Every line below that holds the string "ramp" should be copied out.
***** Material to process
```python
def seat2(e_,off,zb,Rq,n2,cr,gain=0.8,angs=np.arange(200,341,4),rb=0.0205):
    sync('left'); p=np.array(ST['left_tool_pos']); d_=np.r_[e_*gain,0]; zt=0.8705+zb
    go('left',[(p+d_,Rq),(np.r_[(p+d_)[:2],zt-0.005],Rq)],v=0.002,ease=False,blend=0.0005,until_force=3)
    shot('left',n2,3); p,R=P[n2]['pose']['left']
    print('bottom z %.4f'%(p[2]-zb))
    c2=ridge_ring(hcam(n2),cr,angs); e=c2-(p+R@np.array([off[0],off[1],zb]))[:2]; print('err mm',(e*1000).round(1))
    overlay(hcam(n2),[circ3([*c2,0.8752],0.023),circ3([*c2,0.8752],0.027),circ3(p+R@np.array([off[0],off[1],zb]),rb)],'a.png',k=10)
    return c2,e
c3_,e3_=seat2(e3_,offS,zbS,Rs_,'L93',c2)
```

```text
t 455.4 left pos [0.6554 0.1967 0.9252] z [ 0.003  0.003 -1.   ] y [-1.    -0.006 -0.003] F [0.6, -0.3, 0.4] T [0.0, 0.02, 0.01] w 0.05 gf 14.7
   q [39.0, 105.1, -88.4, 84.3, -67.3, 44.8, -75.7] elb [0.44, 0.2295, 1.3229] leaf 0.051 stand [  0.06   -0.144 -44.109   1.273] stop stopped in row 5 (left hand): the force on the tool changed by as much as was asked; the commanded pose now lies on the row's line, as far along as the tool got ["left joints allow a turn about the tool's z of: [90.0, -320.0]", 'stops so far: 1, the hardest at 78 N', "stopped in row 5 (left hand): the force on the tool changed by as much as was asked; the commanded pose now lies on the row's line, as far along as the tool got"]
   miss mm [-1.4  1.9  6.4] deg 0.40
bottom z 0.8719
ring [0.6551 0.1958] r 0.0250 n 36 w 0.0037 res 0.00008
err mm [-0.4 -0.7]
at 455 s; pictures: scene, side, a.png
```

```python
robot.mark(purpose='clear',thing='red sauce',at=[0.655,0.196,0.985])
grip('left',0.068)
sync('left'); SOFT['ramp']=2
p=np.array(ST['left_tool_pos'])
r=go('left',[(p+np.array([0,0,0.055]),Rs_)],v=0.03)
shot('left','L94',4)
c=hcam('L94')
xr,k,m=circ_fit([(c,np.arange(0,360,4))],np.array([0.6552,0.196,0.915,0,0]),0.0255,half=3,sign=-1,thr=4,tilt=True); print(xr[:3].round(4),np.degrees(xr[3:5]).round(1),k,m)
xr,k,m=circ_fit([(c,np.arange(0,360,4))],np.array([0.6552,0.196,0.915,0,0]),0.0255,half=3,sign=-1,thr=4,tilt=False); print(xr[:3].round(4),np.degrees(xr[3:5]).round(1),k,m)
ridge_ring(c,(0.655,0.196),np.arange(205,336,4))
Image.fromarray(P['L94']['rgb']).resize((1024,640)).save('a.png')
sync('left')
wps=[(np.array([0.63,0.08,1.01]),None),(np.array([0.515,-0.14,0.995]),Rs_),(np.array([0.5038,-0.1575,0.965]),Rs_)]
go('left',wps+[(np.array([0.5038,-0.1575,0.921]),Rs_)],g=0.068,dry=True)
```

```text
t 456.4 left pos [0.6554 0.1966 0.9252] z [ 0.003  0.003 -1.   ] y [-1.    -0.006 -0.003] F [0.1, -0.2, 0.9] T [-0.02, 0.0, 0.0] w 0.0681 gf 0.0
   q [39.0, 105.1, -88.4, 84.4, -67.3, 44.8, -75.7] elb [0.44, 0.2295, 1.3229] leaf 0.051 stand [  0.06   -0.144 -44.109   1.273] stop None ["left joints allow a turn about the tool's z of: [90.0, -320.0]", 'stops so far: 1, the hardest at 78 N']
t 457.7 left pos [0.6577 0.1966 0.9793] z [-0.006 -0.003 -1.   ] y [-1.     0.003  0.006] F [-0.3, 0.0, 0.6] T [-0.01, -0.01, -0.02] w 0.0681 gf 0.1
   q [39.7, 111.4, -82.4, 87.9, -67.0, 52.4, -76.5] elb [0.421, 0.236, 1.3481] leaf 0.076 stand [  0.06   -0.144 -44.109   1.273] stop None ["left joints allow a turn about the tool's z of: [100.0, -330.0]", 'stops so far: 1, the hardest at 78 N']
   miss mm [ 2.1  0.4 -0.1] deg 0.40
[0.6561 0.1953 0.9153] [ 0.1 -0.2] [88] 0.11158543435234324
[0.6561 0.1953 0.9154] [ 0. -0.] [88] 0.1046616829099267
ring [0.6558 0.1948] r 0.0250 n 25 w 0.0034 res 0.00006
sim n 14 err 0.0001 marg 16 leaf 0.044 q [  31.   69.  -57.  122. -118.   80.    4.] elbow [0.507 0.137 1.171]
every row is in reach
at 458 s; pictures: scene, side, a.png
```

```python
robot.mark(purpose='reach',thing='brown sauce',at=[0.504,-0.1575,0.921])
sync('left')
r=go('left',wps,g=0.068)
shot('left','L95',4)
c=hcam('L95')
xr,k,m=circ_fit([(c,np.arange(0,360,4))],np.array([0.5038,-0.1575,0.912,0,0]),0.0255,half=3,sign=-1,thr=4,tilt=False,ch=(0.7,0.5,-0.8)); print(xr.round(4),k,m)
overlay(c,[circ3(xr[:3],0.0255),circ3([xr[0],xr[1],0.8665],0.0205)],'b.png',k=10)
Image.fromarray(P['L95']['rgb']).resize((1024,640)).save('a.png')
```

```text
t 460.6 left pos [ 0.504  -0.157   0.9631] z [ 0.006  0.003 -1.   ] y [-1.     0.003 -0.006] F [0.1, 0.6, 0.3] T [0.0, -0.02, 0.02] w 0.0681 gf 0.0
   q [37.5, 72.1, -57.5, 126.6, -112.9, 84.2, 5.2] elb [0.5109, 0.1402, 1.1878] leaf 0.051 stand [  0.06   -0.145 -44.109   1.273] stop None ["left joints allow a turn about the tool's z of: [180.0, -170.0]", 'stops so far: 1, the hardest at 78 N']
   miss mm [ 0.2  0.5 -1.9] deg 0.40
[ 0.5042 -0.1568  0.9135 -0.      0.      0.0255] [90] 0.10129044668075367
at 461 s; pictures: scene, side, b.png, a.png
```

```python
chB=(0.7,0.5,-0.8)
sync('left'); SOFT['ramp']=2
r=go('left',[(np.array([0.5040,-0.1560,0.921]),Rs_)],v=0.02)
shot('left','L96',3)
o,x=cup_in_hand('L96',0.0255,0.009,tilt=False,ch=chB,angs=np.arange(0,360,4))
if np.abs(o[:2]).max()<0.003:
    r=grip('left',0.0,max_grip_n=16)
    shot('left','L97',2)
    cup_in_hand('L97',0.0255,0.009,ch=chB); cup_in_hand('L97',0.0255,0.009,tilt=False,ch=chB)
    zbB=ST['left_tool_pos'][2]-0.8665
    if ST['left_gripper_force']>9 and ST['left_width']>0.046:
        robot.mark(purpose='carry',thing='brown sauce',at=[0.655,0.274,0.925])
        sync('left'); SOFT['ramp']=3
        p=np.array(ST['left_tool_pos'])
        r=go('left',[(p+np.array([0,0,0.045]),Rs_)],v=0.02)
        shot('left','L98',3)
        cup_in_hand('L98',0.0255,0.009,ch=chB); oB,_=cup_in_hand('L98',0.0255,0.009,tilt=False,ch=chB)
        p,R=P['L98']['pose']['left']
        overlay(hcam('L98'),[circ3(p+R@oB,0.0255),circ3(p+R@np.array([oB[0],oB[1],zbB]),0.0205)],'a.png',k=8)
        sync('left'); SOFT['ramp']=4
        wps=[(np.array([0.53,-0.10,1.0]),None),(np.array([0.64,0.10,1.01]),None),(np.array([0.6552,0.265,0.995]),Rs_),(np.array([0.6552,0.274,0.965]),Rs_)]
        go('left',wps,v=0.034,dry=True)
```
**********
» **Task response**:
sync('left'); SOFT['ramp']=2
sync('left'); SOFT['ramp']=2
        sync('left'); SOFT['ramp']=3
        sync('left'); SOFT['ramp']=4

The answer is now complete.